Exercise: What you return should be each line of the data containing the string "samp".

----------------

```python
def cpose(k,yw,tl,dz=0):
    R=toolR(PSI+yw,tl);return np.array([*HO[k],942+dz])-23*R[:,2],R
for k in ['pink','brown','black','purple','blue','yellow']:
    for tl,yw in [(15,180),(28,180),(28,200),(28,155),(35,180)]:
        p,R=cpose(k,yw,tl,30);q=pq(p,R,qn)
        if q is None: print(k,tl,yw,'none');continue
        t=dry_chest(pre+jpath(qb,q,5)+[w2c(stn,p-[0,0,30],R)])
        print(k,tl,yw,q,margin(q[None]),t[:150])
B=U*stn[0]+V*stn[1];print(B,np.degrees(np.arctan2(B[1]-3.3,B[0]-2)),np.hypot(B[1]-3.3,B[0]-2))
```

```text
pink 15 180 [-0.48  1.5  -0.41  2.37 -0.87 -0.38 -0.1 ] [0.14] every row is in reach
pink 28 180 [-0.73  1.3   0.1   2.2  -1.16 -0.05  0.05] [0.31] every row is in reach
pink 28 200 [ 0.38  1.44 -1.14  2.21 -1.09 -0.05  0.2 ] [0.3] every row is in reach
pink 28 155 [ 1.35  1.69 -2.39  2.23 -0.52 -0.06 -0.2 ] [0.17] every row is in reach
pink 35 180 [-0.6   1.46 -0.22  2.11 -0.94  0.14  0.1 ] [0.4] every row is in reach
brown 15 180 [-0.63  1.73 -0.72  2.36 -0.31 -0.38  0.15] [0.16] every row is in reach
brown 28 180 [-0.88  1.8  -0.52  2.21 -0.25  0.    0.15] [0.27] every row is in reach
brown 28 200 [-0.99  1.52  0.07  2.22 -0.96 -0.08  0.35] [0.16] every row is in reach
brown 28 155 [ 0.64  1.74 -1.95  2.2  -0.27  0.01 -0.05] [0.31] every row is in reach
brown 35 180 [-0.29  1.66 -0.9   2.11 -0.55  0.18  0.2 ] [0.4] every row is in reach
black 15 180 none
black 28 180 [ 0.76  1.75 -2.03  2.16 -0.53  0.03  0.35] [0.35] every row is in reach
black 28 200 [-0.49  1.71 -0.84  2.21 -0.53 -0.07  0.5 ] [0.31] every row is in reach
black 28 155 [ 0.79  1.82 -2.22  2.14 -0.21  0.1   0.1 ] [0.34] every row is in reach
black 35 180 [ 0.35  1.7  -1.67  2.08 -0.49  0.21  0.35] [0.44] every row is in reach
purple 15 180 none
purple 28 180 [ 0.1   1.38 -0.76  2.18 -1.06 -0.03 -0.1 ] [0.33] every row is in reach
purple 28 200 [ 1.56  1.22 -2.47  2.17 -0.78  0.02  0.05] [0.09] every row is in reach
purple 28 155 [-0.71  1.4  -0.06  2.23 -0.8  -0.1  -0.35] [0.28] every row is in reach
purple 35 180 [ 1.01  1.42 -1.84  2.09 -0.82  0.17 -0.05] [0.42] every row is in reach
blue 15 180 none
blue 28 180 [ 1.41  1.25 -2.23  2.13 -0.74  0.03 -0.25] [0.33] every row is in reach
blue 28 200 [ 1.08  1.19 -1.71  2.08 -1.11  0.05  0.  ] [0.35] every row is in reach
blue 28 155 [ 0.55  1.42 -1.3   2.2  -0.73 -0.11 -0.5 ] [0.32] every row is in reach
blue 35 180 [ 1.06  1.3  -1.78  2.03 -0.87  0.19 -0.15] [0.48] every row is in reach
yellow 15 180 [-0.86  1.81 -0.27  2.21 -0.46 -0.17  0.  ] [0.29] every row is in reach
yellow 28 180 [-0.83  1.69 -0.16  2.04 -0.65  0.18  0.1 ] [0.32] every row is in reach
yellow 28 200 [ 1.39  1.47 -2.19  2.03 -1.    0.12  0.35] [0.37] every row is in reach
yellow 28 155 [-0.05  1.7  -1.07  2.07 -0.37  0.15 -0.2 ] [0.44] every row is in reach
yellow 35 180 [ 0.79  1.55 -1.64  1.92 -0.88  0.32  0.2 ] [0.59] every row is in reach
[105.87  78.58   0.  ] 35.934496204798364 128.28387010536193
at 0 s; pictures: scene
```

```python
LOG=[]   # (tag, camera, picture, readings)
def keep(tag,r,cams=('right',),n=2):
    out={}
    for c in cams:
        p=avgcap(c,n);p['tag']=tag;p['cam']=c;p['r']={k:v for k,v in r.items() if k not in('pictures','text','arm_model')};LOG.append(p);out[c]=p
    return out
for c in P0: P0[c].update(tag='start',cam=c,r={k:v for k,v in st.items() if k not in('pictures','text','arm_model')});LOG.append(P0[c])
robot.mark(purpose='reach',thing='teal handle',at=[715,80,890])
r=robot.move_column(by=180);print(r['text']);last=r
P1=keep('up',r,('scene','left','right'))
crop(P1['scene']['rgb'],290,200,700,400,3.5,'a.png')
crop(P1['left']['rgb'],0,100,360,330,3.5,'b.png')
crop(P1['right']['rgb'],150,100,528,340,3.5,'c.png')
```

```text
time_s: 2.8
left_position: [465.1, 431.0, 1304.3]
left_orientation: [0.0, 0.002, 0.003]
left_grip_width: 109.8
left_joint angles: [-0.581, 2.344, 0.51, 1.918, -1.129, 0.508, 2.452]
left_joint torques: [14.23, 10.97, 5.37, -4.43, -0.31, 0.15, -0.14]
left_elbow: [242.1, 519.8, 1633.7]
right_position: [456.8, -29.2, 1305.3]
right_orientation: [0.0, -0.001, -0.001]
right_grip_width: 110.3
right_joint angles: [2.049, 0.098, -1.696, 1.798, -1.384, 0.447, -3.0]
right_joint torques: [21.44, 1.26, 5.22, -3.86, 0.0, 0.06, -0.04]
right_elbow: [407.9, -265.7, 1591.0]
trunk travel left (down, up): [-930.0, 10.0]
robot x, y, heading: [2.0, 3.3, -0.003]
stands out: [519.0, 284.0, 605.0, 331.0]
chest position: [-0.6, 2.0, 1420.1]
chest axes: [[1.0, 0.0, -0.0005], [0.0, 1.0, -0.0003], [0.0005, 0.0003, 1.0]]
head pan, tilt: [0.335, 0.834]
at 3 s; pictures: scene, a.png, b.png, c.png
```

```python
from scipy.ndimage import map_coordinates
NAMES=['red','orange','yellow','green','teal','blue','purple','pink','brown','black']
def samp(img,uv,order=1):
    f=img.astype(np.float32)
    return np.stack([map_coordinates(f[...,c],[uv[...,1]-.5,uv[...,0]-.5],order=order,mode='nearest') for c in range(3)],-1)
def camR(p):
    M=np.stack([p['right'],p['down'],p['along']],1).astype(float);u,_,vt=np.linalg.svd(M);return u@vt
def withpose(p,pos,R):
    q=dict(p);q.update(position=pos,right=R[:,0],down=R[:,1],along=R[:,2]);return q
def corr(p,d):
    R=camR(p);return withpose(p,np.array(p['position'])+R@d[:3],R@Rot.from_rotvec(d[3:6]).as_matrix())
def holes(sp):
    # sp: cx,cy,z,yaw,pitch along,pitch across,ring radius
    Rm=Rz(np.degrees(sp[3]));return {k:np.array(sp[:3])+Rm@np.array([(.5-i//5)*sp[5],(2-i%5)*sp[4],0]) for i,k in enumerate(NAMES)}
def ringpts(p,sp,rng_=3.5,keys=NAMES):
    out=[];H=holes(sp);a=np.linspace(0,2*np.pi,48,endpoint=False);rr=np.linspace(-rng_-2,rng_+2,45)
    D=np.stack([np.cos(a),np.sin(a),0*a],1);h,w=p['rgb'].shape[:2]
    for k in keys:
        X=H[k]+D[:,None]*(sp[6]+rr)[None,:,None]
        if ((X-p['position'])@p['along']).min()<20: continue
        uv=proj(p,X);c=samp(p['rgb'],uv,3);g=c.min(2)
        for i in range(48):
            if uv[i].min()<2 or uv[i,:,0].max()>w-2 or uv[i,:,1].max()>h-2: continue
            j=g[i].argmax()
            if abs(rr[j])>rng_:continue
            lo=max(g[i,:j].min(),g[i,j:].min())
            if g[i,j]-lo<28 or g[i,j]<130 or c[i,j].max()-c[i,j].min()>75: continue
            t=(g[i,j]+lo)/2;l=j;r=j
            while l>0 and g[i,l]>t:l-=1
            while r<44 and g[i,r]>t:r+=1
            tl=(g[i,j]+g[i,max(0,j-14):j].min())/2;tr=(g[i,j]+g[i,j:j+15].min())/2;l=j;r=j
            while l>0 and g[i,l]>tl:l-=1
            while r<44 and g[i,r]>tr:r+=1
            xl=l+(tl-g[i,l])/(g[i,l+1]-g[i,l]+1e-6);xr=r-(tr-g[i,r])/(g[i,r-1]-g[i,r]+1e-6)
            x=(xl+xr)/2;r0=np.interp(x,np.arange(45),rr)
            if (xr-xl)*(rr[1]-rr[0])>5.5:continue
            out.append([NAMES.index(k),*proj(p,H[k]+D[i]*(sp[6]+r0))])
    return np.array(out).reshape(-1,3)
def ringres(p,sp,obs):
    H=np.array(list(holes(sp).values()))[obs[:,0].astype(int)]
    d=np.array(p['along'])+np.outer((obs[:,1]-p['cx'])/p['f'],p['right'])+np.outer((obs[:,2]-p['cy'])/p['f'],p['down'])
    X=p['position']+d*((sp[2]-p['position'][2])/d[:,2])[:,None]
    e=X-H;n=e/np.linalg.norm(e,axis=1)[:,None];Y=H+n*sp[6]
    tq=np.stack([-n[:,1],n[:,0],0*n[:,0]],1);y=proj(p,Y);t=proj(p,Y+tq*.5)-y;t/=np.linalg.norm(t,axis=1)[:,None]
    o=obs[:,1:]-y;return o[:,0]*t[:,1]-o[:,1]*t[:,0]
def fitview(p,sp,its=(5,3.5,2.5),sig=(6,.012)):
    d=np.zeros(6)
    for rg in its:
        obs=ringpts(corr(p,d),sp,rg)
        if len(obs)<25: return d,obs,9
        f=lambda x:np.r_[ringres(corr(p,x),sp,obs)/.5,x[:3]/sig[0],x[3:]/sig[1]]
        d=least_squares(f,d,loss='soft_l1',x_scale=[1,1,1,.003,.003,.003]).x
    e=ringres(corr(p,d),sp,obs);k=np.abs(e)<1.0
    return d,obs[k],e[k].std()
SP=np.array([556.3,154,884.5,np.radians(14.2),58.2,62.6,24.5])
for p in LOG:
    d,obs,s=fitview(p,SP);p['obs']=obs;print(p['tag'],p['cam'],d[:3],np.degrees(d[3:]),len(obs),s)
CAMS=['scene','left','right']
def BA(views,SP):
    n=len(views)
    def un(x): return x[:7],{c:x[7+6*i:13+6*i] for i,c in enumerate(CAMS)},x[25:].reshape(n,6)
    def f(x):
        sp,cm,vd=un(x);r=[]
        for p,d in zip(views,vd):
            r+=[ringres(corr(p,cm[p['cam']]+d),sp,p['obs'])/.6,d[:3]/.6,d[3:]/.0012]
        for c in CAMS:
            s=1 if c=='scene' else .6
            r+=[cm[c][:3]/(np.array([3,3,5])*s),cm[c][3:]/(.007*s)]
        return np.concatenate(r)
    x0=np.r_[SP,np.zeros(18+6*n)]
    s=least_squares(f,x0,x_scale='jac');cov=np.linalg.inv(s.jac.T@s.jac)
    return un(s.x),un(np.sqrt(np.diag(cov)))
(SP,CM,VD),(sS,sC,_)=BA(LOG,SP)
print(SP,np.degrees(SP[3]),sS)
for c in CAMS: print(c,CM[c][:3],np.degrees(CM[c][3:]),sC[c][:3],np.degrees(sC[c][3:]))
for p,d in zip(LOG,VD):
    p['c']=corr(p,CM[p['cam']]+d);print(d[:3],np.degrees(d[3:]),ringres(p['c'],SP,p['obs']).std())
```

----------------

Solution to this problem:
def samp(img,uv,order=1):
        uv=proj(p,X);c=samp(p['rgb'],uv,3);g=c.min(2)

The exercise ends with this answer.